In three samples (343, 362, and 441) K103N was detected at very low levels by LigAmp (2.6–5.4% of the viral population), and was also detected by ViroSeq and GeneSeq HIV. In all three cases, the ViroSeq and GeneSeq electropherograms were consistent with very low levels of the mutant strains. In validation studies, ViroSeq reliably detected mixtures present at 40% or more of the viral population, when the viral load was between 2000 and 5000
and GeneSeq HIV has been reported to reliably detect mixtures present at 10–20%.23
However, these assays clearly detect some mutations at lower levels in some samples. In a previous study, we analyzed samples with both ViroSeq and LigAmp for K103N detection. ViroSeq detected K103N in 71.4% of samples with a LigAmp result of 5–10% and in 16.9% of samples with a LigAmp result of 1–5%.18
In this report, LigAmp detected low-level NVP resistance mutations that were not detected by ViroSeq (12 mutations in 12 infants; only one of those mutations was detected by GeneSeq HIV). However, in 11 of those 12 infants, at least one other NVP mutation was detected by ViroSeq, so the LigAmp results did not change overall the resistance interpretation (yes/no for presence of NVP resistance). In other samples, LigAmp did not detect resistance mutations that were detected by ViroSeq (e.g., due to alternate codon use). Minority variants assays, such as LigAmp, are most useful in settings in which drug resistance mutations are likely to be present at low levels.
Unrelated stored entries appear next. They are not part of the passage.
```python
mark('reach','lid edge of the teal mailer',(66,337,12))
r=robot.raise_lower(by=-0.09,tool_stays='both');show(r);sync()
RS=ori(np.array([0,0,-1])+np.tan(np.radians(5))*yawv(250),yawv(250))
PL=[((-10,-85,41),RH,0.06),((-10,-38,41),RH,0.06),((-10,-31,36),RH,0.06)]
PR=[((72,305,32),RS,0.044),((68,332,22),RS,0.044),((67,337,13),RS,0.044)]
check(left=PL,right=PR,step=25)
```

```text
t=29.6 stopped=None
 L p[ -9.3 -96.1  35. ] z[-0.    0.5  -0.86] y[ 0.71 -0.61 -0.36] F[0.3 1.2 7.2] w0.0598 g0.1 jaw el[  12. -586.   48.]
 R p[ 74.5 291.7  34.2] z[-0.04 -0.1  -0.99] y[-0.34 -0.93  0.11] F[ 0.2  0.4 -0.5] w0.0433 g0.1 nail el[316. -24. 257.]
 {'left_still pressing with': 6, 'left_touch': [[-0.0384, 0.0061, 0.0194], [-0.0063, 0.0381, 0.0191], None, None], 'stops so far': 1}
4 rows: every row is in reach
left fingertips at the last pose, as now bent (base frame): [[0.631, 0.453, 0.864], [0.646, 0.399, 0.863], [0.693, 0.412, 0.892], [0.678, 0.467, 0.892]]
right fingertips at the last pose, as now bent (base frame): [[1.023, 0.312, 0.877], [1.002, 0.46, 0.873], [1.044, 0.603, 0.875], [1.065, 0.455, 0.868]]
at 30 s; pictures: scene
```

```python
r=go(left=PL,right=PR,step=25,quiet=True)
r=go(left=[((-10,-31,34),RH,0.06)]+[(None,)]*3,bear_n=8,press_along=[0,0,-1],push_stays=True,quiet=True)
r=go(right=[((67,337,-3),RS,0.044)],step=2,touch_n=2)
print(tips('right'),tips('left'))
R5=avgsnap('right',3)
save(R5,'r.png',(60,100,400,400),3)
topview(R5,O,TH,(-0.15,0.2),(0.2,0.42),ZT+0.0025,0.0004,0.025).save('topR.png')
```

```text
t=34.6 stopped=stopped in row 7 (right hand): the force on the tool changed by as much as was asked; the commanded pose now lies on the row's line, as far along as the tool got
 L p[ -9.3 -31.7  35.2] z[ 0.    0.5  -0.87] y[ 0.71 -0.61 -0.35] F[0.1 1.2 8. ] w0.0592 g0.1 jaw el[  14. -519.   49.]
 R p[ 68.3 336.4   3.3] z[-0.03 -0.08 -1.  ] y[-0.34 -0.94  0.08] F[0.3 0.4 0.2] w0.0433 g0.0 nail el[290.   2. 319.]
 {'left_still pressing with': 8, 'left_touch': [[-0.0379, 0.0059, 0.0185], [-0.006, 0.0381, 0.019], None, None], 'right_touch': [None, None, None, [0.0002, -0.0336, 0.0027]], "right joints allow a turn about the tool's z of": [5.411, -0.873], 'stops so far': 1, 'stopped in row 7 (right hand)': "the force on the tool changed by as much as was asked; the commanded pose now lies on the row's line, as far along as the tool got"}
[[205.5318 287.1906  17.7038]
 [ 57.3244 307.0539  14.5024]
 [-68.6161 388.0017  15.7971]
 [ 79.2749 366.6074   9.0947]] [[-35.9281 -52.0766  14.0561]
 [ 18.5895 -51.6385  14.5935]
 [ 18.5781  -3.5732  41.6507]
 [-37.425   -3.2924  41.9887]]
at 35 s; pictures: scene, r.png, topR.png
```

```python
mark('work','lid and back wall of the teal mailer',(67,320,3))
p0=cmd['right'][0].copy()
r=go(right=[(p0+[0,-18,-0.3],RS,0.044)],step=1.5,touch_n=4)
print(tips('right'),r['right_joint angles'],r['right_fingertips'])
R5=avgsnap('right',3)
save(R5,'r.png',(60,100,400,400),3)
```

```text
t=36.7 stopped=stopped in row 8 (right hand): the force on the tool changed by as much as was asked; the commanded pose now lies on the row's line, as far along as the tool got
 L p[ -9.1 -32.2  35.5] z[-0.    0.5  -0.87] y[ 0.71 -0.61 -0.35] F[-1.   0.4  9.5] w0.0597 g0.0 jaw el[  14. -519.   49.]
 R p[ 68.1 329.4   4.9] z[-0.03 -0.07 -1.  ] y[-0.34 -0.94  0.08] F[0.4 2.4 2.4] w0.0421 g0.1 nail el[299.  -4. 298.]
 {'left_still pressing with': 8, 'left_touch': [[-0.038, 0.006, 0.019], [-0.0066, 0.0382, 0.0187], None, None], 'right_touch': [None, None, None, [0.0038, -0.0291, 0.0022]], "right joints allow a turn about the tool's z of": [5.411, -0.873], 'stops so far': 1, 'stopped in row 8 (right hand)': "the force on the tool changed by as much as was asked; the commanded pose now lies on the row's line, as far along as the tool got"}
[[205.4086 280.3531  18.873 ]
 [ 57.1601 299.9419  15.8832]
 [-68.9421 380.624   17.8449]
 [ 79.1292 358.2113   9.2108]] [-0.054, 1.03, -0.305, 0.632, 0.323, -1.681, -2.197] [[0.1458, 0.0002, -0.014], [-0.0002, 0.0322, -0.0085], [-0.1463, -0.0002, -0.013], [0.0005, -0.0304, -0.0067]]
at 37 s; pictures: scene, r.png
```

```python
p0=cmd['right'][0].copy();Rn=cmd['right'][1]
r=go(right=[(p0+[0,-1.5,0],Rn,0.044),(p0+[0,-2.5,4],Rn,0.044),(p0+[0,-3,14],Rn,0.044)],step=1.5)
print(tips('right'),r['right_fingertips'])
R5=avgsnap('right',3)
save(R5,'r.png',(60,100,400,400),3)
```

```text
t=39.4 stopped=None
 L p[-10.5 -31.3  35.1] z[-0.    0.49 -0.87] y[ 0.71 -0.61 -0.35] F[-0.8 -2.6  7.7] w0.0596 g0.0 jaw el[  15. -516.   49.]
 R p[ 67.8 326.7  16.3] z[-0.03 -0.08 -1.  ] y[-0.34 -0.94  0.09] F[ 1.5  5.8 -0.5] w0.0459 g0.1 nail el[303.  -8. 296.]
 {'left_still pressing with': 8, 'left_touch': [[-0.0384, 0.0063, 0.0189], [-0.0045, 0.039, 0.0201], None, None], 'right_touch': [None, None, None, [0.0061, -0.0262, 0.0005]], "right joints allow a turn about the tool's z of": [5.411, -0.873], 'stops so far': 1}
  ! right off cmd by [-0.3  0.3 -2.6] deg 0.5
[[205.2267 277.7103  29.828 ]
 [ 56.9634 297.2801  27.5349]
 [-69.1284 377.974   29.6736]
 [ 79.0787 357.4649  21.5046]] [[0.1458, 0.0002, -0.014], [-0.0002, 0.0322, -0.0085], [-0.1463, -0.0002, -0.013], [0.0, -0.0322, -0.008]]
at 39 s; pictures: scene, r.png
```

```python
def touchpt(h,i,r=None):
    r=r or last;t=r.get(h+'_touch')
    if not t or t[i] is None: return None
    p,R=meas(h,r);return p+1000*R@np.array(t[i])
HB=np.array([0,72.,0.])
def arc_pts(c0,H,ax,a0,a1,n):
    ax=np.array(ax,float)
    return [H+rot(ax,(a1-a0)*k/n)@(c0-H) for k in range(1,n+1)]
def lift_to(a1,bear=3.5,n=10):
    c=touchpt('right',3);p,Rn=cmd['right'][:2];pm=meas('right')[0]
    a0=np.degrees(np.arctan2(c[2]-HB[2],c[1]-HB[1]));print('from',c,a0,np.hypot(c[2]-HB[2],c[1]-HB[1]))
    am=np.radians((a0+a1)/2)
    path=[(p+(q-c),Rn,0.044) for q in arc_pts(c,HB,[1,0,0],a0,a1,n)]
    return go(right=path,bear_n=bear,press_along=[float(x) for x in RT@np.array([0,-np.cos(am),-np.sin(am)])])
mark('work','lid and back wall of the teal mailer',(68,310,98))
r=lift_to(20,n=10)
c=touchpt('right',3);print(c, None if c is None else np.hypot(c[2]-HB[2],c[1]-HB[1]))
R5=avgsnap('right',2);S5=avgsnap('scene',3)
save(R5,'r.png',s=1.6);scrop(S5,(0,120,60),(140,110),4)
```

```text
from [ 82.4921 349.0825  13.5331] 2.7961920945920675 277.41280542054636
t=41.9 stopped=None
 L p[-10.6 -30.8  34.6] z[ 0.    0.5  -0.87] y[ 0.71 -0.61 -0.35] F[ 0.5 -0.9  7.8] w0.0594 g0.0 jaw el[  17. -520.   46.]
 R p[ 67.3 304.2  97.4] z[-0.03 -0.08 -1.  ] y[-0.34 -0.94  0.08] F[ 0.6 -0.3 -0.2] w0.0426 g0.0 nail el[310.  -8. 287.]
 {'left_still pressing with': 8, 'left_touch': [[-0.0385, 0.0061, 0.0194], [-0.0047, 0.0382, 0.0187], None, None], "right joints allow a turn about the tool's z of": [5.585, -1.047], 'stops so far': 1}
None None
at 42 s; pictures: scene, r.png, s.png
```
For example, when we analyzed infants in the same cohort who were HIV infected after 6 weeks of age by breast-feeding (late-infected infants),3
LigAmp identified NVP resistance in six of eight infants tested; ViroSeq did not detect resistance in any of those infants, reflecting the low levels of the NVP-resistant HIV variants in those samples.3
LigAmp was also useful for analysis of the persistence of NVP resistance mutations in women and infants after sdNVP, since NVP-resistant variants often fade to levels that cannot be detected by ViroSeq within months of sdNVP exposure.16,30
Unlike population sequencing-based genotyping assays, LigAmp also provides information on the level of mutations in the viral population. For example, we were able to use LigAmp to show that the level of NVP-resistant variants in women after sdNVP exposure is influenced by HIV subtype31
and that repeated use of sdNVP is not associated with selection of higher levels of resistant variants.3
Unlike genotypic assays, the PhenoSense HIV assay provides a direct measure of drug susceptibility. We identified 12 samples with discordant results from GeneSeq HIV and PhenoSense HIV testing. In all but one case, GeneSeq HIV predicted resistance that was not detected by PhenoSense HIV. In 9 of 12 cases, the relevant mutations were present as mixtures. Previous studies have found genotypic assays to be more sensitive than phenotypic assays when resistant variants are present as mixtures.23
Variations in phenotypic susceptibility are also seen with some drug resistance mutations,23
which could explain detection of mutations in some samples that retain susceptibility in the PhenoSense HIV assay. Finally, some cases of genotypic–phenotypic discordance in non-subtype B samples may reflect limits in our understanding of resistance in diverse HIV strains.
This report provides a detailed comparison of four different resistance assays in a well-defined clinical cohort. In our cohort of 6-week-old infants exposed to NVP-based regimens for pMTCT, population sequencing-based methods (ViroSeq and GeneSeq HIV) were the most informative and had concordant results for 95% of the samples. LigAmp was useful for the detection and quantification of minority variants, but identified only one additional infant with NNRTI resistance. PhenoSense HIV provided a direct and quantitative measure of NNRTI susceptibility, but did not identify any additional infants with NNRTI resistance. In other settings, use of minority variants and phenotyping assays should be considered for analysis of resistance, depending on the study cohort, study design, and objectives.